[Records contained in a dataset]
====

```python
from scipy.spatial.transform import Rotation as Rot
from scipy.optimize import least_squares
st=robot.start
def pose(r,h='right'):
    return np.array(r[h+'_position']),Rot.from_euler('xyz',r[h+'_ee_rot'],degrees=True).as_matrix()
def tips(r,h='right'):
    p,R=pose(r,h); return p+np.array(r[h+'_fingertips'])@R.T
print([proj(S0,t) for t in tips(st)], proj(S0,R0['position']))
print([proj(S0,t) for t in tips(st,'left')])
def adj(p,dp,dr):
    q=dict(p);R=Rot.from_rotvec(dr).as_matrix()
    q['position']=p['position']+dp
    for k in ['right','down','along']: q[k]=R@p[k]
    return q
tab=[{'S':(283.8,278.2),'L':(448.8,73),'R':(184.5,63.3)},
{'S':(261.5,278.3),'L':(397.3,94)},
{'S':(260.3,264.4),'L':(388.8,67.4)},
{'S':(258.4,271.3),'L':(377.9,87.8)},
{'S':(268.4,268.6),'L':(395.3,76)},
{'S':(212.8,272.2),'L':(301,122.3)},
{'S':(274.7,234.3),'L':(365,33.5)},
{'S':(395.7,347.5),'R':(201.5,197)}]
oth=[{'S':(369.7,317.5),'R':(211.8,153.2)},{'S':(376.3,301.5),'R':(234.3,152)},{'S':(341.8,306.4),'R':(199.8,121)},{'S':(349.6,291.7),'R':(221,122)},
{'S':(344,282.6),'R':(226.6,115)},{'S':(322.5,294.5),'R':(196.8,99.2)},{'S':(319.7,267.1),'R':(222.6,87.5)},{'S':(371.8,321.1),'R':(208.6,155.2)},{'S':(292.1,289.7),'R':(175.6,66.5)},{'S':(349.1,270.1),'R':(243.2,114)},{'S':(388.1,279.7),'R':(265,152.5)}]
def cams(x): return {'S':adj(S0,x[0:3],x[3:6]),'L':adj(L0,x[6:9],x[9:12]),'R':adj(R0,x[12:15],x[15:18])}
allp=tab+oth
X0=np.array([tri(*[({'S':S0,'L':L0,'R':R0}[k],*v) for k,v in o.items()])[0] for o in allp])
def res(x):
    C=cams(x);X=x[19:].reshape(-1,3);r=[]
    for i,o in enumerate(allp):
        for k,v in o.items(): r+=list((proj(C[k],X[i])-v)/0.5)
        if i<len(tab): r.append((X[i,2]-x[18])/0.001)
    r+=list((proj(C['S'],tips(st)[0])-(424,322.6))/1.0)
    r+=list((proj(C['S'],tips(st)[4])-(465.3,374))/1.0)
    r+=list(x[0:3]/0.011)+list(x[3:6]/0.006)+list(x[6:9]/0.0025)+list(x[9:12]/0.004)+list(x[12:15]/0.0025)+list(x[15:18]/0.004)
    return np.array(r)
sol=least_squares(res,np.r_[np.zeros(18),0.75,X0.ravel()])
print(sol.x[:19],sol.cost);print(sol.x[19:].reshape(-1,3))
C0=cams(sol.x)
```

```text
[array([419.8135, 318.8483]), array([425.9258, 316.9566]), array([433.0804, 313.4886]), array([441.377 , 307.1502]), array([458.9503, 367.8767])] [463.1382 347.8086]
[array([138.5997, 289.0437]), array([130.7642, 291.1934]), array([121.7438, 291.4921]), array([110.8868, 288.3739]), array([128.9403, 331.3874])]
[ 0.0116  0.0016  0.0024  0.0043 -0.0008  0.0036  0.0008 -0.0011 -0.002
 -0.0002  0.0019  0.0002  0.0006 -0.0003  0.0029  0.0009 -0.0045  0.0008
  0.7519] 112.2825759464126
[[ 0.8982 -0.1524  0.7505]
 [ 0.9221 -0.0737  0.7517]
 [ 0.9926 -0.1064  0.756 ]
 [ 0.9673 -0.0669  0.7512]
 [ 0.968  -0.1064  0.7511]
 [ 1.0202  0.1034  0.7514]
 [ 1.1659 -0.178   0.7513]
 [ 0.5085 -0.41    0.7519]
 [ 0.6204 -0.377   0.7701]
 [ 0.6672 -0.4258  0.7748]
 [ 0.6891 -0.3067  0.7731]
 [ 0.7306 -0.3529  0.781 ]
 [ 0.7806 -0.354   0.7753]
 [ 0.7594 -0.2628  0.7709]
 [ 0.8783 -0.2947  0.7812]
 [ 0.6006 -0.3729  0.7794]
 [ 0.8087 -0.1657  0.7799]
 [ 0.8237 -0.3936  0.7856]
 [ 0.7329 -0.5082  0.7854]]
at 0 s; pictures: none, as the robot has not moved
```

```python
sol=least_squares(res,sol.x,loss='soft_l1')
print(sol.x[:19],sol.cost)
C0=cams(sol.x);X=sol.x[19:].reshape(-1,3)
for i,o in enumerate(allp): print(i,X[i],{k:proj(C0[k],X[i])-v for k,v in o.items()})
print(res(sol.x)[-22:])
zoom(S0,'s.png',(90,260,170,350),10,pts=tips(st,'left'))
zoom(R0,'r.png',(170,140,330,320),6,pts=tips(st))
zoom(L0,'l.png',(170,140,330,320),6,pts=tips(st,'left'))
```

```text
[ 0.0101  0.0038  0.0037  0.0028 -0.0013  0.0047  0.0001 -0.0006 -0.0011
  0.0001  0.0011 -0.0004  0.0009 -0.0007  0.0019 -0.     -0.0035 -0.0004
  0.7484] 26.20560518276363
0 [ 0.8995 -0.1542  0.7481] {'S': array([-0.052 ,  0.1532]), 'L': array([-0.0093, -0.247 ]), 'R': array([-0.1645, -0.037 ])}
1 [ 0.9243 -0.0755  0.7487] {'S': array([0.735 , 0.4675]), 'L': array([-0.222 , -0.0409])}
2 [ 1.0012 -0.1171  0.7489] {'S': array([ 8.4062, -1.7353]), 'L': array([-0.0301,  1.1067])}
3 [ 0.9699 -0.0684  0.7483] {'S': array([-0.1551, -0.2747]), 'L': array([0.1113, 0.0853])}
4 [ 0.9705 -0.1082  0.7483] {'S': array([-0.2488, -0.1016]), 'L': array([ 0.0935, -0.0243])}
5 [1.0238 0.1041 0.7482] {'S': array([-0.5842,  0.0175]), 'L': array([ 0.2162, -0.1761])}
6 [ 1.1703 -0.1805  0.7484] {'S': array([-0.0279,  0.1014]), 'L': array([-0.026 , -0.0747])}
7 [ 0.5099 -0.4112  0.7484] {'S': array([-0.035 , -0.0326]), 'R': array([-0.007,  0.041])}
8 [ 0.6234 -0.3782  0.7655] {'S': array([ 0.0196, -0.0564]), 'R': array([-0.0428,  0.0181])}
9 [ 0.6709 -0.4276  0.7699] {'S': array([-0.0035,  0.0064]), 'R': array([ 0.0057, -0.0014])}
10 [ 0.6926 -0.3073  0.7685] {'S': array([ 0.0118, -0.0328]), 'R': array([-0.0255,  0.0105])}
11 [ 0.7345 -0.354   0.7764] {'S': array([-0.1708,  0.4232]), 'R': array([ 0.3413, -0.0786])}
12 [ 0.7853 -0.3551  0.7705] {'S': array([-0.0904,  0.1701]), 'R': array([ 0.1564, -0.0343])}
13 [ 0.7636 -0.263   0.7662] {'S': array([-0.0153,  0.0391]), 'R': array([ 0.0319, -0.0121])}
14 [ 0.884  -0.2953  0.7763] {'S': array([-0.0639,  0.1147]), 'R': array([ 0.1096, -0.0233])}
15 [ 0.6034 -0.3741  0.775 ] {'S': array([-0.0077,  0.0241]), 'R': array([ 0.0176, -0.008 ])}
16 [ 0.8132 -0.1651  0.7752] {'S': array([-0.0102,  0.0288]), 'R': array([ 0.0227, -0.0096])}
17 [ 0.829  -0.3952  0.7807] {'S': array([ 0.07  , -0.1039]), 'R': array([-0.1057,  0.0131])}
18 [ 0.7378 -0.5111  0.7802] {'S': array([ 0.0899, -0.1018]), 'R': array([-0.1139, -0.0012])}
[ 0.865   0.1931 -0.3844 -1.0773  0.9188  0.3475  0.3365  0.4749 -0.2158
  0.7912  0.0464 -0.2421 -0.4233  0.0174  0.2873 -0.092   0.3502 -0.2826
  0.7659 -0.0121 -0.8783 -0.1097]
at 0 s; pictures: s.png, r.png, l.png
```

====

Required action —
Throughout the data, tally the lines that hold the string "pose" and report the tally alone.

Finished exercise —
2